14. The device of claim 13, wherein said release-controlling system comprises a reservoir compartment for containing said carrier, said reservoir compartment having an outlet, such that said outlet controls said delivery of said active pharmaceutical ingredient to said lower portion of said shell.

15. The device of claim 13, wherein said release-controlling system comprises a controlled-release formulation comprising at least one release-controlling excipient

16. The device of claim 13, wherein said release-controlling system comprises a sustained release matrix.

17. The device of claim 16, wherein said matrix comprises sodium alginate and a calcium salt.

18. The device of claim 15, wherein said release-controlling excipient comprises a polymer.

19. The device of claim 18, wherein said polymer is a water-soluble linear polymer.

20. The device of claim 15, wherein said release-controlling agent is a burst controlling agent.

21. The device of claim 20, wherein said burst-controlling agent comprises a cross-linked, water insoluble polymer.

22. The device of claim 13, wherein said release-controlling system comprises a semi-permeable membrane enclosing said active pharmaceutical ingredient.

23. The device claim 1, wherein an outer surface of said shell is provided with a lubricant layer.

24. The device of claim 23, wherein said lubricant layer comprises a local anesthetic.

25. The device according to claim 1, wherein said shell is provided with a rounded tip.

26. The device according to claim 1, wherein said shell is collapsible upon said release of said active pharmaceutical ingredient.

27. The device of claim 3, wherein said carrier further comprises at least one additional active pharmaceutical ingredient.

28. (canceled)

29. (canceled)

30. The device according to claim 1 wherein said active pharmaceutical ingredient is selected from the group consisting of a herbal extract, bee pollen, a muscle relaxant, a local anesthetic, an antibiotic, an anti-inflammatory agent, a nitric oxide donor, botulinum toxin, a muscarinic agent, a sympathetic neuromodulator, a calcium channel antagonist, a phosphodiesterase inhibitor, a superoxide scavenger, a cyclic adenosine monophosphate-dependent protein kinase activator, an adenosine triphosphate-sensitive calcium channel activator and mixtures thereof.

31. The device according to claim 1, wherein said aperture is sized to slow exiting of fluids therethrough such that exiting is over a period of hours.

32. The device according to claim 1, wherein said aperture is coupled to an elongate pharmaceutical distribution element which distributes said active pharmaceutical ingredient along its length.

33. The device according to claim 1, wherein said shell can deform and squeeze said active pharmaceutical ingredient out of said aperture.

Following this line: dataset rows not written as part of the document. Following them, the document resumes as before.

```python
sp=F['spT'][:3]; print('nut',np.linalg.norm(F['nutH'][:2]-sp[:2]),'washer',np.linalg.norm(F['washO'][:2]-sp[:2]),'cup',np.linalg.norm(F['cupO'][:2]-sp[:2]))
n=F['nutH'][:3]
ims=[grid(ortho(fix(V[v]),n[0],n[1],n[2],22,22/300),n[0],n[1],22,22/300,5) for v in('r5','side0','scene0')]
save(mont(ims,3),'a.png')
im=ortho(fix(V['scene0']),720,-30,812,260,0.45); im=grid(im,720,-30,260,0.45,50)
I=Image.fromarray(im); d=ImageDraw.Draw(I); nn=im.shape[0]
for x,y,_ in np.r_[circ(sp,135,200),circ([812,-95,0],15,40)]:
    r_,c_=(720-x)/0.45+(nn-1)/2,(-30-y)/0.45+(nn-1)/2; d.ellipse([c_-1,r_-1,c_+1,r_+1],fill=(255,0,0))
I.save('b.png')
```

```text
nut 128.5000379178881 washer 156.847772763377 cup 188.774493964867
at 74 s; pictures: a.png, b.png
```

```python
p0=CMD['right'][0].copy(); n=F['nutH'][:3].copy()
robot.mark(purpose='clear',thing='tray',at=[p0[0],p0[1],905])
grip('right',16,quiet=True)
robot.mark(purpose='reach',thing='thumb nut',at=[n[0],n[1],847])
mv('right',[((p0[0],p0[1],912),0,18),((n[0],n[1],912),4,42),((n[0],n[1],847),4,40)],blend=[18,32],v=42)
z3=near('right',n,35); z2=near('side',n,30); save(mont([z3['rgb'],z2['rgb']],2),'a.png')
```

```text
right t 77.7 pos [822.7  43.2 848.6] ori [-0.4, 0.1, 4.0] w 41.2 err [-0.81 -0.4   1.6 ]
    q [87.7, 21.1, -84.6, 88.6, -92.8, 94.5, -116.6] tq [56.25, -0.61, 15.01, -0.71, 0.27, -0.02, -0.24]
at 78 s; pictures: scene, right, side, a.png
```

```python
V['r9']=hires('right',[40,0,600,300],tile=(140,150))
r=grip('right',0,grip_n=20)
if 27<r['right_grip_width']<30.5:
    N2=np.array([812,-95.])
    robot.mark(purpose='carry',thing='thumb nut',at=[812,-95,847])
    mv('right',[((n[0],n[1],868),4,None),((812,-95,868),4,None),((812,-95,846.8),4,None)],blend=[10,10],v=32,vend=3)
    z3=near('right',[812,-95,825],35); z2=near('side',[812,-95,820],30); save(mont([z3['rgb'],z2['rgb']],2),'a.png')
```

34. A method of delivering a drug to the anal canal of a subject, the method comprising:

providing a reservoir with an active pharmaceutical ingredient therein into a rectum of a patient adjacent an anal canal thereof; and

mechanically controlling an exit of said active pharmaceutical ingredient out of said reservoir towards said anal canal.

35. A method according to claim 34, wherein mechanically controlling an exit comprises mechanically controlling using an aperture which slows a release of said active pharmaceutical composition from said reservoir.

36. A method according to claim 34, wherein mechanically controlling comprises delivering said pharmaceutical along said anal canal.

37. A method according to claim 34, wherein mechanically controlling comprises gradually squeezing said active pharmaceutical ingredient out of said reservoir over a period of hours.

38. A method according to claim 34, comprising controlling an exit rate of said active pharmaceutical ingredient using both a mechanical and a chemical sustained release mechanism.